Dubai: The Dubai Financial Market General Index (DFMGI) fell 48.64 or 1.27 per cent last week to close at 3,770.38, while market breadth was bearish with 29 declining issues and only five advancing. Volume was weak — the lowest level in eight weeks.

The near-term uptrend on a weekly basis remains in place (now heading into its twelfth week) as there is a series of higher highs and higher lows during that period. Earlier in the week the index slipped as selling pressure increased, but by the end of the week the DFMGI managed to close in the top half of the weekly range.

In other words, despite ending the week lower, the bulls have been able to hold the market up, even managing to take the index to a new high for the trend on Wednesday, before closing below it. Also, the relatively low volume on a down week is not indicative of sustainable selling pressure.

Regardless, there are signs for caution. Last week was the first down week in 11 weeks, a clear change in the pattern of consecutive higher closes over the prior 10 weeks. Nothing goes straight up forever (or down). As the DFMGI heads into the twelfth week of the short-term uptrend, just based on time the odds favour a correction or consolidation of some degree in the foreseeable future.

Given the sustained pattern of higher highs and higher lows of the weekly range, a move below last week’s low of 3,644.10 would be bearish for the short-term, while a daily close below that level would be needed for confirmation of weakness.

However, the week’s low at 3,586 from two week’s ago is not far from that price level.
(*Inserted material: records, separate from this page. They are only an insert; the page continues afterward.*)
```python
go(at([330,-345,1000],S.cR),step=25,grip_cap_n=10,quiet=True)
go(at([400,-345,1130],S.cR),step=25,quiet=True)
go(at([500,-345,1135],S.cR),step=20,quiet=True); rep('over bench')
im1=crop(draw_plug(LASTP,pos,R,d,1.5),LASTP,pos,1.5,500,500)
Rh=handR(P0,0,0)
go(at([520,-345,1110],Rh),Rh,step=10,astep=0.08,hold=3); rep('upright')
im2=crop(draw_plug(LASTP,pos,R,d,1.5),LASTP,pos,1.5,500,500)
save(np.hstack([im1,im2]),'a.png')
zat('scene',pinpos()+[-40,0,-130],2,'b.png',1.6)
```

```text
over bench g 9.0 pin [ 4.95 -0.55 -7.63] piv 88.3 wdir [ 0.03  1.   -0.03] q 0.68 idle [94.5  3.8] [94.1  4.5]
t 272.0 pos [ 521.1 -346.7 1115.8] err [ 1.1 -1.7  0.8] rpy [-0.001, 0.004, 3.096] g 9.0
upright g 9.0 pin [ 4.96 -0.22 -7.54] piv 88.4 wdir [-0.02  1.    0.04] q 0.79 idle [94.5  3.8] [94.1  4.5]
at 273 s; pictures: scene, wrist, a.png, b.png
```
When put together the area around 3,644.10 and 3,586 can also be looked at as a potential zone of support. Further down is support in the area of 3,504.66. However, if a correction does come before the DFMGI moves higher, then a minimum drop could see a move down to at least the area of the 20-day exponential moving average, currently at 3,337.

Abu Dhabi

The Abu Dhabi Securities Exchange General Index (ADI) edged higher by 17.75 or 0.38 per cent to close at 4,673.07, just barely a new weekly closing high. Volume reached a seven-week low while market breadth shifted further to the bearish side, with 29 declining issues and 15 advancing. This is not particularly a sign of strength even though the index moved higher.

The odds for a correction lower or choppy consolidation phase continue to be high for the foreseeable future. This doesn’t mean it will happen, just that there is a greater chance that it could. For a short time last week the ADI did drop below the prior week’s low, the first time this has happened in eleven weeks. Regardless, the index did recover nicely given where it finished the week.

A daily close below last week’s low of 4,497.11 would be needed for a clear short-term bearish signal. The behaviour of the drop after that, its momentum and volume levels, would give us an indication of its potential significance.

In recent weeks the ADI has been able to maintain its strength even as it moved into a potential resistance zone starting around 4,553. It also completed a 61.8 per cent Fibonacci retracement (4,686.38) of the long-term downtrend starting from the 2005 peak. This is a significant milestone and a testament to the strength of the recovery over the past couple of years. At the same time it increases the odds for a retracement.

Further, there is a downtrend line that be drawn on the chart for the ADI coming down from the 2005 peak. It represents dynamic resistance of the long-term downtrend. Last year the ADI jumped above the line and then accelerated away from it over the past couple of months. It is common in this type of pattern for a market to move back towards a line that used to represent resistance, and now represents support. This is especially possible here given that the bullish retracement of the long-term downtrend has reached the 61.8 per cent milestone.

Stocks to watch

Green Crescent Insurance has been basing or consolidating sideways for the past four months or so. Last week the stock closed higher by 1.41 per cent to close at 1.44. Resistance of the consolidation pattern is at 1.50, with a daily close above that price level needed to indicate a bullish breakout. Upside follow through would then need to be exhibited for a sustained short-term bullish outlook.

Gulf Navigation closed down 2.13 per cent last week at 0.413. Volatility in the stock has been declining over the past five weeks with a small symmetrical triangle consolidation pattern forming on its daily chart. This type of pattern can frequently lead to accelerated moves.

False breakouts can also and do occur. Investors should be ready for either scenario. An upside breakout seems more likely given the price history. That would first start on trade above 0.46, with strength confirmed on trade above 0.465.